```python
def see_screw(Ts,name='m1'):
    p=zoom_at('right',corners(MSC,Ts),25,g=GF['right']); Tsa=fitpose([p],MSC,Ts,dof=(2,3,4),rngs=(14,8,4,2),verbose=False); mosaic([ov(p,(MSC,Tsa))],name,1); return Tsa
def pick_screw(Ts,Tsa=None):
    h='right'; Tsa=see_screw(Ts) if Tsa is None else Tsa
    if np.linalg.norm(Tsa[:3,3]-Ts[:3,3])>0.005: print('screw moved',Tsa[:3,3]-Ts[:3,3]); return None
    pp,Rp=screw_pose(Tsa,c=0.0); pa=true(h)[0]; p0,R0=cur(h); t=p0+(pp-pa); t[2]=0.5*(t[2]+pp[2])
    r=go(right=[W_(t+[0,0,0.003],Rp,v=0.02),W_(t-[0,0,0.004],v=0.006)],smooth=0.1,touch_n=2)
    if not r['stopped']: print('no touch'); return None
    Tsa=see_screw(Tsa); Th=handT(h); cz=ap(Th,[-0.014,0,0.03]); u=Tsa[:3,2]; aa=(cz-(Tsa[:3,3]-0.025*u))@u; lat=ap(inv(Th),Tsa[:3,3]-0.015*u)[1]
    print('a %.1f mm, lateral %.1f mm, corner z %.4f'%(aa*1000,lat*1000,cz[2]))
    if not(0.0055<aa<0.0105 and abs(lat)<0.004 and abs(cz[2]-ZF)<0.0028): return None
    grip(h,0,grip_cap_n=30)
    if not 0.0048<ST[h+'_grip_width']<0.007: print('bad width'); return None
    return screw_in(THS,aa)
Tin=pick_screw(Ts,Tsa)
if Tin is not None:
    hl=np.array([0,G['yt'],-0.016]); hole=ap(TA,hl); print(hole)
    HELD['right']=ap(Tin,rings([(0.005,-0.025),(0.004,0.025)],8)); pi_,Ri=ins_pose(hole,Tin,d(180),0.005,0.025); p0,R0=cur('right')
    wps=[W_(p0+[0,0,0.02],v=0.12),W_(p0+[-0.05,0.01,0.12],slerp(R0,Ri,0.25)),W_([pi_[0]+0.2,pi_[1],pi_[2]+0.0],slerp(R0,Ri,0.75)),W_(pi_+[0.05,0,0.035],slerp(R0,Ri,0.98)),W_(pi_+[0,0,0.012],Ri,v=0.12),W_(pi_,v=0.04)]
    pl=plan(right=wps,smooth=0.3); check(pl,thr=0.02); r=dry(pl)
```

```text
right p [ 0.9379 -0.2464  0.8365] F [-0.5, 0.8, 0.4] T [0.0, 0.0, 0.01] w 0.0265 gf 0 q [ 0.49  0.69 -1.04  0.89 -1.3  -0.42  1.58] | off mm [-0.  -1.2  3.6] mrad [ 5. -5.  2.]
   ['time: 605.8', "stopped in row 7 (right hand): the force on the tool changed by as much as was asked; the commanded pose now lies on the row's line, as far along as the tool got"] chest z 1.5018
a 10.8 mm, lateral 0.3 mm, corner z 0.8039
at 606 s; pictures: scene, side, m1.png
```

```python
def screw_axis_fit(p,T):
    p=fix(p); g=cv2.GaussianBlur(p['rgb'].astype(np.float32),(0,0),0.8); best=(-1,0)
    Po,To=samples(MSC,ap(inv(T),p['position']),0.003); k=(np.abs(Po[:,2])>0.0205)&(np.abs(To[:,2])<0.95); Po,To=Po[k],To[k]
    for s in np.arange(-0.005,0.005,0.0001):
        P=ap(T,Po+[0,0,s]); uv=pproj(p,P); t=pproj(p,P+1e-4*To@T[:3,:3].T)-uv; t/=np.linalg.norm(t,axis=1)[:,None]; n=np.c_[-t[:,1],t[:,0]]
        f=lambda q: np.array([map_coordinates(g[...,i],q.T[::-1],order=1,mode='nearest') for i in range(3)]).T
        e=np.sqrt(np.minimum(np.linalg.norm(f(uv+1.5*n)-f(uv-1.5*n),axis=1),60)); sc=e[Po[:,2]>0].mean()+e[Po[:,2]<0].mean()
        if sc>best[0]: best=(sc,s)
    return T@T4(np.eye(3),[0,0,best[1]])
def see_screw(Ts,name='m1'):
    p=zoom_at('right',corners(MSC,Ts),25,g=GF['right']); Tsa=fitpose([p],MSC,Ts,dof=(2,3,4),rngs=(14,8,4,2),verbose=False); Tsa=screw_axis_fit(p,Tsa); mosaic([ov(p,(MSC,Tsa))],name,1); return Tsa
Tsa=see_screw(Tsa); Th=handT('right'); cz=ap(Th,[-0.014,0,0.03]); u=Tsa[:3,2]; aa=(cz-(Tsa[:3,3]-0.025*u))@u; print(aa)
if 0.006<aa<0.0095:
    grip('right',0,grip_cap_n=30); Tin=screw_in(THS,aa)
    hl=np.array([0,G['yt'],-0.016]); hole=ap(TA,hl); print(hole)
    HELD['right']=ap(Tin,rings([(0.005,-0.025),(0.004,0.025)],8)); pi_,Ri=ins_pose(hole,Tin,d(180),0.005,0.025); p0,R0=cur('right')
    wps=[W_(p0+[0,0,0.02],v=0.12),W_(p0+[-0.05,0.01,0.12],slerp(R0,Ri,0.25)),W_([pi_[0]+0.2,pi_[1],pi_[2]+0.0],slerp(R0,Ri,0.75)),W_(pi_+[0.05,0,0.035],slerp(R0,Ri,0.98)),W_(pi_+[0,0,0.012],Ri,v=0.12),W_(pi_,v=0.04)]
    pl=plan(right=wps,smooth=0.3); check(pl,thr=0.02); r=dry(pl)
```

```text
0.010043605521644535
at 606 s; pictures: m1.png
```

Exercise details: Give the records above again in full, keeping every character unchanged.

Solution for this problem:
```python
def see_screw(Ts,name='m1'):
    p=zoom_at('right',corners(MSC,Ts),25,g=GF['right']); Tsa=fitpose([p],MSC,Ts,dof=(2,3,4),rngs=(14,8,4,2),verbose=False); mosaic([ov(p,(MSC,Tsa))],name,1); return Tsa
def pick_screw(Ts,Tsa=None):
    h='right'; Tsa=see_screw(Ts) if Tsa is None else Tsa
    if np.linalg.norm(Tsa[:3,3]-Ts[:3,3])>0.005: print('screw moved',Tsa[:3,3]-Ts[:3,3]); return None
    pp,Rp=screw_pose(Tsa,c=0.0); pa=true(h)[0]; p0,R0=cur(h); t=p0+(pp-pa); t[2]=0.5*(t[2]+pp[2])
    r=go(right=[W_(t+[0,0,0.003],Rp,v=0.02),W_(t-[0,0,0.004],v=0.006)],smooth=0.1,touch_n=2)
    if not r['stopped']: print('no touch'); return None
    Tsa=see_screw(Tsa); Th=handT(h); cz=ap(Th,[-0.014,0,0.03]); u=Tsa[:3,2]; aa=(cz-(Tsa[:3,3]-0.025*u))@u; lat=ap(inv(Th),Tsa[:3,3]-0.015*u)[1]
    print('a %.1f mm, lateral %.1f mm, corner z %.4f'%(aa*1000,lat*1000,cz[2]))
    if not(0.0055<aa<0.0105 and abs(lat)<0.004 and abs(cz[2]-ZF)<0.0028): return None
    grip(h,0,grip_cap_n=30)
    if not 0.0048<ST[h+'_grip_width']<0.007: print('bad width'); return None
    return screw_in(THS,aa)
Tin=pick_screw(Ts,Tsa)
if Tin is not None:
    hl=np.array([0,G['yt'],-0.016]); hole=ap(TA,hl); print(hole)
    HELD['right']=ap(Tin,rings([(0.005,-0.025),(0.004,0.025)],8)); pi_,Ri=ins_pose(hole,Tin,d(180),0.005,0.025); p0,R0=cur('right')
    wps=[W_(p0+[0,0,0.02],v=0.12),W_(p0+[-0.05,0.01,0.12],slerp(R0,Ri,0.25)),W_([pi_[0]+0.2,pi_[1],pi_[2]+0.0],slerp(R0,Ri,0.75)),W_(pi_+[0.05,0,0.035],slerp(R0,Ri,0.98)),W_(pi_+[0,0,0.012],Ri,v=0.12),W_(pi_,v=0.04)]
    pl=plan(right=wps,smooth=0.3); check(pl,thr=0.02); r=dry(pl)
```

```text
right p [ 0.9379 -0.2464  0.8365] F [-0.5, 0.8, 0.4] T [0.0, 0.0, 0.01] w 0.0265 gf 0 q [ 0.49  0.69 -1.04  0.89 -1.3  -0.42  1.58] | off mm [-0.  -1.2  3.6] mrad [ 5. -5.  2.]
   ['time: 605.8', "stopped in row 7 (right hand): the force on the tool changed by as much as was asked; the commanded pose now lies on the row's line, as far along as the tool got"] chest z 1.5018
a 10.8 mm, lateral 0.3 mm, corner z 0.8039
at 606 s; pictures: scene, side, m1.png
```

```python
def screw_axis_fit(p,T):
    p=fix(p); g=cv2.GaussianBlur(p['rgb'].astype(np.float32),(0,0),0.8); best=(-1,0)
    Po,To=samples(MSC,ap(inv(T),p['position']),0.003); k=(np.abs(Po[:,2])>0.0205)&(np.abs(To[:,2])<0.95); Po,To=Po[k],To[k]
    for s in np.arange(-0.005,0.005,0.0001):
        P=ap(T,Po+[0,0,s]); uv=pproj(p,P); t=pproj(p,P+1e-4*To@T[:3,:3].T)-uv; t/=np.linalg.norm(t,axis=1)[:,None]; n=np.c_[-t[:,1],t[:,0]]
        f=lambda q: np.array([map_coordinates(g[...,i],q.T[::-1],order=1,mode='nearest') for i in range(3)]).T
        e=np.sqrt(np.minimum(np.linalg.norm(f(uv+1.5*n)-f(uv-1.5*n),axis=1),60)); sc=e[Po[:,2]>0].mean()+e[Po[:,2]<0].mean()
        if sc>best[0]: best=(sc,s)
    return T@T4(np.eye(3),[0,0,best[1]])
def see_screw(Ts,name='m1'):
    p=zoom_at('right',corners(MSC,Ts),25,g=GF['right']); Tsa=fitpose([p],MSC,Ts,dof=(2,3,4),rngs=(14,8,4,2),verbose=False); Tsa=screw_axis_fit(p,Tsa); mosaic([ov(p,(MSC,Tsa))],name,1); return Tsa
Tsa=see_screw(Tsa); Th=handT('right'); cz=ap(Th,[-0.014,0,0.03]); u=Tsa[:3,2]; aa=(cz-(Tsa[:3,3]-0.025*u))@u; print(aa)
if 0.006<aa<0.0095:
    grip('right',0,grip_cap_n=30); Tin=screw_in(THS,aa)
    hl=np.array([0,G['yt'],-0.016]); hole=ap(TA,hl); print(hole)
    HELD['right']=ap(Tin,rings([(0.005,-0.025),(0.004,0.025)],8)); pi_,Ri=ins_pose(hole,Tin,d(180),0.005,0.025); p0,R0=cur('right')
    wps=[W_(p0+[0,0,0.02],v=0.12),W_(p0+[-0.05,0.01,0.12],slerp(R0,Ri,0.25)),W_([pi_[0]+0.2,pi_[1],pi_[2]+0.0],slerp(R0,Ri,0.75)),W_(pi_+[0.05,0,0.035],slerp(R0,Ri,0.98)),W_(pi_+[0,0,0.012],Ri,v=0.12),W_(pi_,v=0.04)]
    pl=plan(right=wps,smooth=0.3); check(pl,thr=0.02); r=dry(pl)
```

```text
0.010043605521644535
at 606 s; pictures: m1.png
```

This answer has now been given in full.